Yunanistan Bassae’deki Apollon Epikurios Tapınağı, MÖ 5. yüzyılın ortalarına doğru inşa edilmiş ve Klasik antik çağın en iyi korunmuş anıtlarından biri. Bugüne kadar bulunan en eski Korint başlığını taşıyan tapınak, Arkaik tarzı ve Dor tarzının dinginliğini bazı cesur mimari özelliklerle birleştiriyor.
Güneş ve şifa tanrısının kendilerini veba ve istiladan koruduğuna inanan Phigaleia halkı tarafından Apollon Epikurios’a ithaf edilen tapınak, mimari özellikleri ve etkisi açısından son derece önemli. MS 174 yılında antik gezgin Pausanias’ın tapınağın güzelliğine ve uyumuna hayran kaldığı ve onu Parthenon’un mimarı Iktinos’a bağladığı biliniyor.
Tapınak, 18. yüzyılda yeniden keşfedilene kadar neredeyse 1700 yıl boyunca unutulmuş gibi görünüyor. Bölgenin izole kalmış olması, birçok önemli özelliğin büyük ölçüde bozulmadan günümüze ulaşmasını sağladı.
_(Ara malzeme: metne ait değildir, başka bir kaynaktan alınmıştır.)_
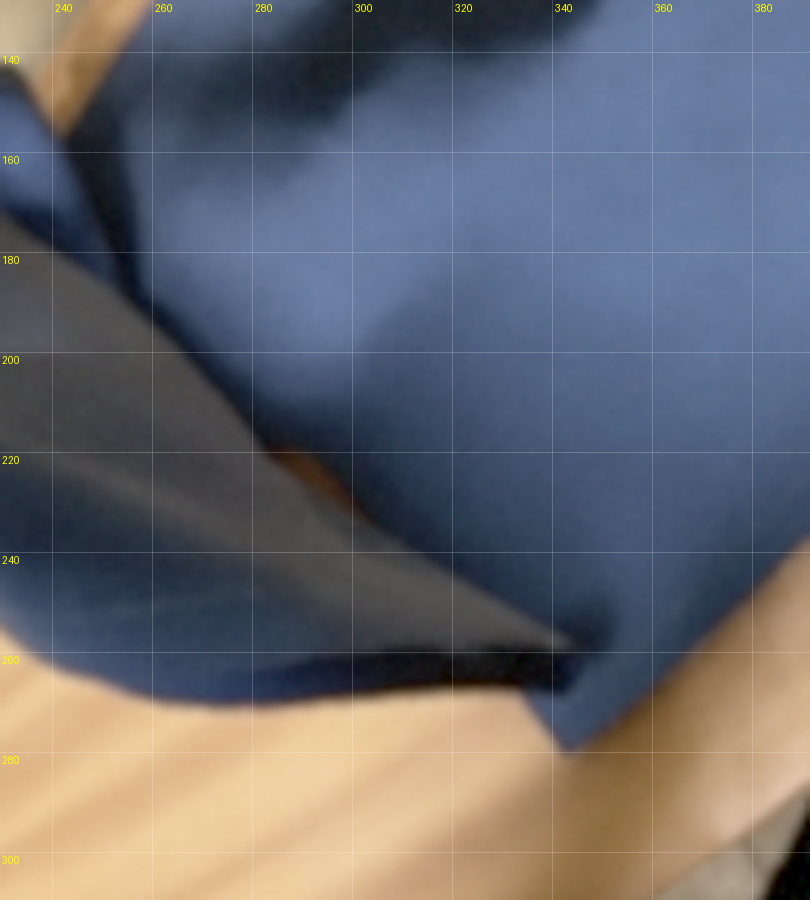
Parthenon dönemi sonrası en eski yapılardan biri olan tapınak, üç antik Yunan mimari düzeninin (Dor, İonik ve Korint) bir arada bulunduğu en eski anıt. Aynı zamanda günümüze ulaşmış en eski Korint sütun başlığını da içeriyor. Tapınak, ayrıca tapınak inşasının gelişiminde bir dönüm noktasına işaret eden bir dizi cesur ve yenilikçi mimari tasarım sergiliyor.
Apollon Epikurios Tapınağı, gerek arkaik unsurlarıyla (uzun yüzey, uzun kenarda 15 sütun ve cephede 6 sütundan oluşan istisnai bir oran ve kuzey-güney görünümü) gerek yenilikçi özellikleriyle (Dor yapıda İon ve Korinth düzenlerinin kullanılması, kullanılan malzeme çeşitliliği ve cella ile aditonun benzersiz düzeni) dikkat çeken benzersiz bir sanatsal başarıyı temsil ediyor.
Tasarımın ayrılmaz bir parçasını oluşturan oymalı panellerden oluşan dekoratif frizi, 1812’de çıkarılıp, Korint sütun başlığıyla birlikte British Museum’a taşındı. Tapınak ise 1986’da UNESCO Dünya Mirası Listesi’ne dahil edildi.